Erzbischof von Riga übt Zivilisationskritik

Erzbischof Zbignevs Stankevics – im Jahr 2011 Mann des Jahres in Lettland – hielt am Samstag die Messe in der St. Joseph-Kirche. Das «Wochenblatt» sprach mit dem sympathischen Theologen und Seelsorger.

Klare Linie, zivilisationskritisch, offen fürs Gespräch: Erzbischof Zbignevs Stankevics. Foto: Thomas Brunnschweiler
Klare Linie, zivilisationskritisch, offen fürs Gespräch: Erzbischof Zbignevs Stankevics. Foto: Thomas Brunnschweiler

Wochenblatt: Ihre Exzellenz, mit rund 20 Prozent der Bevölkerung Lettlands stellen die Katholiken eine Minderheit dar. Wie halten Sie es mit der Ökumene?
Erzbischof Stankevics: Wir pflegen sehr gute Beziehungen zu allen Christen. Die Lutheraner sind unsere Freunde. Sie machen zahlenmässig die grösste Konfessionsgruppe aus. An Stelle drei stehen die Orthodoxen und Altorthodoxen. Danach folgen die Baptisten, Adventisten und Methodisten. Es gibt auch mehrere pfingstliche Freikirchen. Mit den 9000 Juden (ca. 4,7 Promille der Bevölkerung) haben wir gute Beziehungen. Mit einem gemeinsamen Brief an den Ministerpräsidenten und das Parlament konnten wir die Ratifizierung der ideologischen Istanbul-Konvention stoppen. Wir verfolgen das Konzept, die Familie zu stärken, befürworten aber auch ein neues Gesetz für den «Gemeinsamen Haushalt» («common household»), das für Lesben und Homosexuelle sowie andere Personen bestimmt ist.

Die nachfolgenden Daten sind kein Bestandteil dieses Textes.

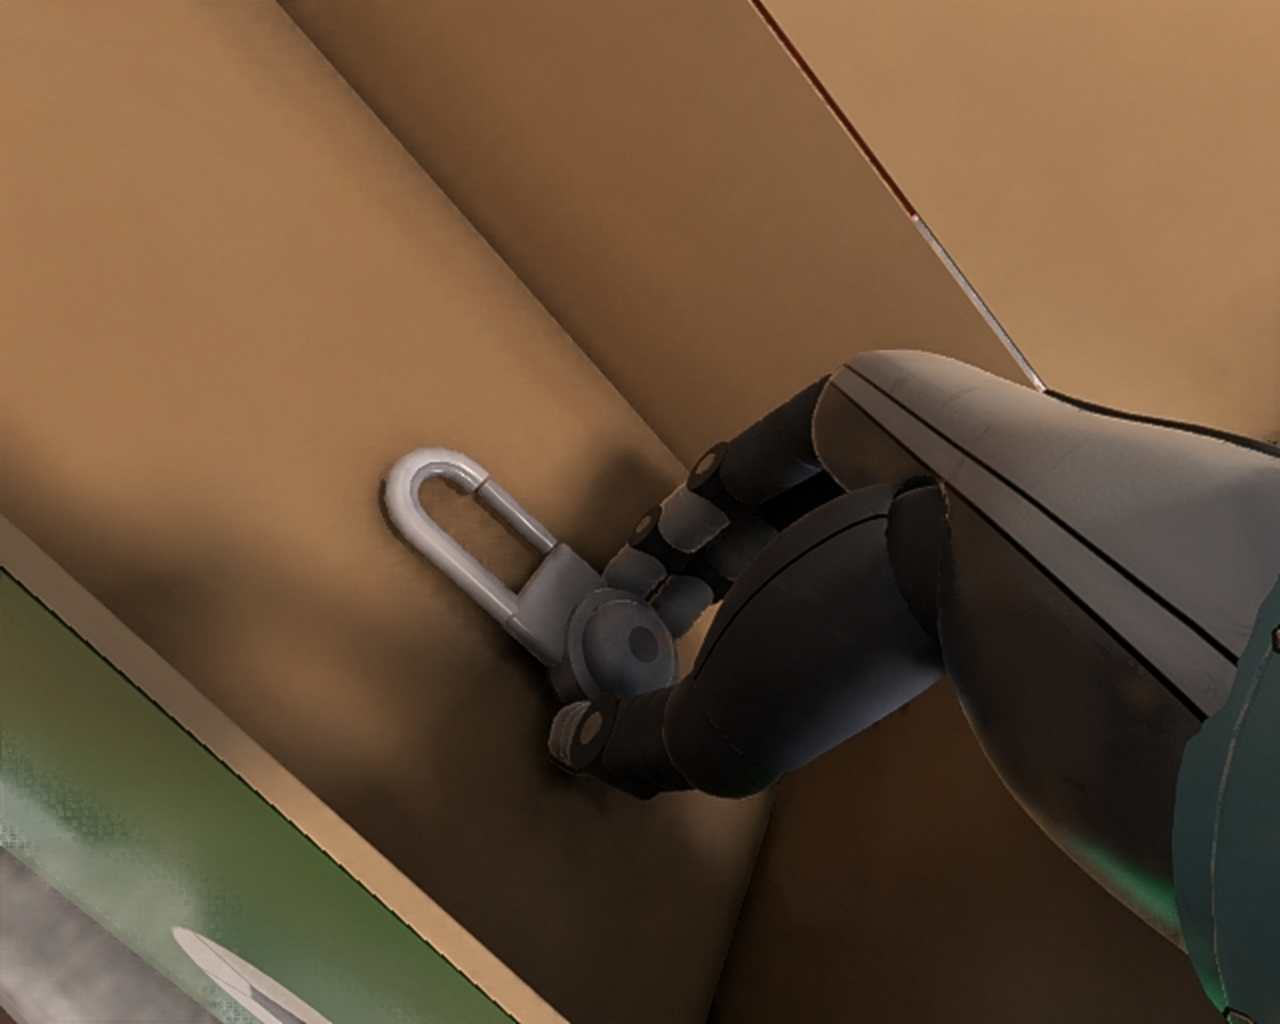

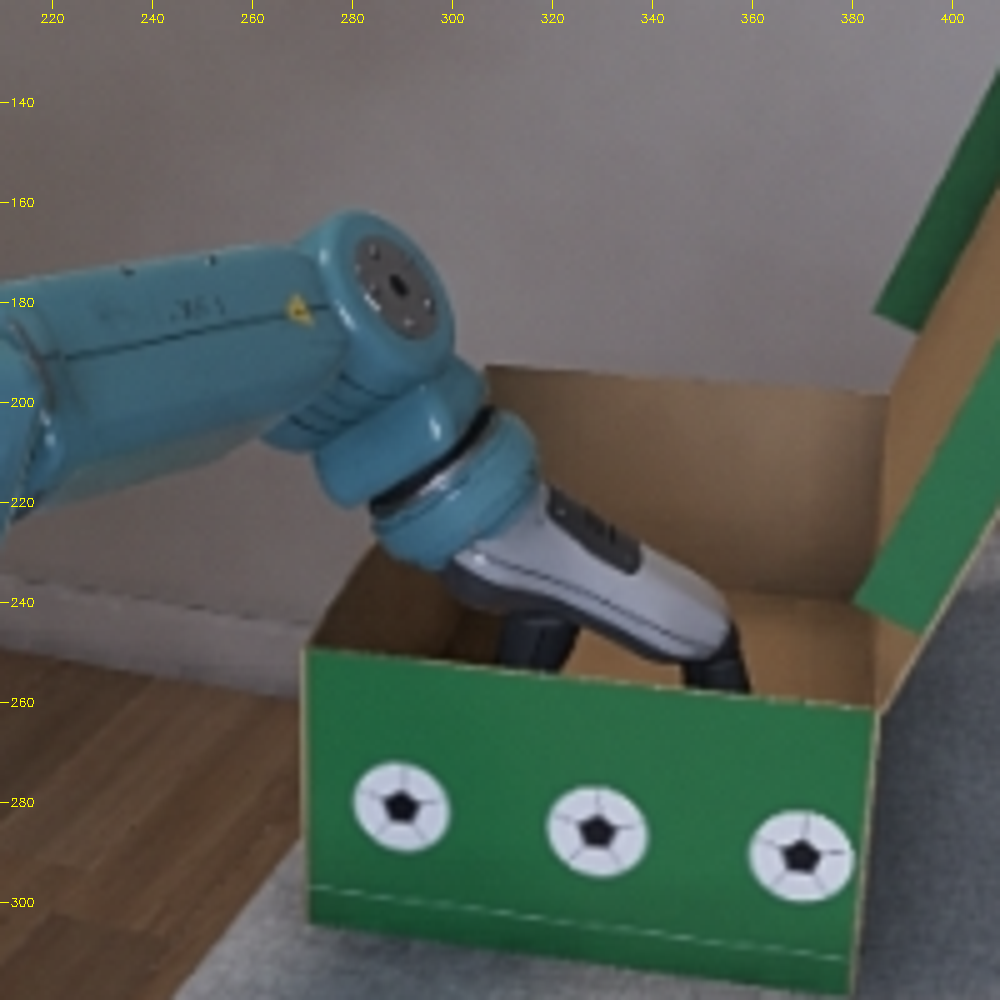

Lettland grenzt im Osten an Russland und Belarus. Das Land ist strategisch wie politisch exponiert. Kann sich die Kirche bei den Problemen, die sich daraus ergeben, engagieren?
Bezüglich der Flüchtlinge ist zu sagen, dass wir weniger hatten als Litauen. Aber wie ich gerade lese (blickt aufs Handy), sind gerade heute 38 aus dem Irak Geflüchtete nach Lettland aufgebrochen. Die EU teilte uns ein Kontingent von 500 Flüchtlingen zu, aber wir hatten bisher nur 100. Und diese gingen alle nach Deutschland. Die Katholiken könnten sich um geflüchtete Brüder und Schwestern kümmern, doch die EU sieht darin eine Diskriminierung anderer Gruppen. Wir sind eine arme Kirche mit nur 150 Priestern. Wir haben keine Ressourcen für internationale Aktionen.

In Ihrem Wappen sind die goldene Taube als Symbol für den Heiligen Geist und das Monogramm für Terra Mariana – Marienland – zu sehen. Wie ist das zu verstehen?
Papst Innozenz III. verlieh Lettland und Estland den Titel «Terra Mariana» und stellte das Gebiet unter den ausdrücklichen Schutz Mariens. Ich möchte das transformieren in ein Opfer für Gott. Das Ziel ist die geistliche Wiedergeburt Lettlands. Die europäische Zivilisation ist im Stadium der Dekadenz. Dazu gehört die Zerstörung der Familie und der Identität von Mann und Frau. Mann und Frau sind gleichwertig, aber die Frau hat eine andere Mission. Es sollte um Kooperation und nicht um Konkurrenz gehen. Erste Priorität hat die Menschenwürde, auch für Ungeborene. Es geht um eine Ökologie des Herzens und des menschlichen Lebens. Wir lieben Europa, aber ich sehe auch totalitäre Tendenzen. Nach der Nazi- und kommunistischen Diktatur kann sich rasch eine dritte totalitäre ideologische Herrschaft bilden, die wir verhindern müssen.

Sie haben über den Theologen Bernhard Welte dissertiert. Welchen Einfluss hatte er auf Sie?
Welte war für mich eine Überraschung. Er ist sehr universell, wie eine Biene, die bei jeder Blume Nektar sammelt. Er schafft eine Synthese für die Verkündigung. Mich faszinieren seine Universalität und seine Offenheit für alle Gedanken.

Wie müsste eine Kirche aussehen, die wieder attraktiv ist?
Ich muss vor allem eine personale Beziehung zu Gott haben. Ich erkläre meine Überzeugungen durch die Medien, in Interviews und in Referaten.
Herr Erzbischof, vielen Dank für das Gespräch.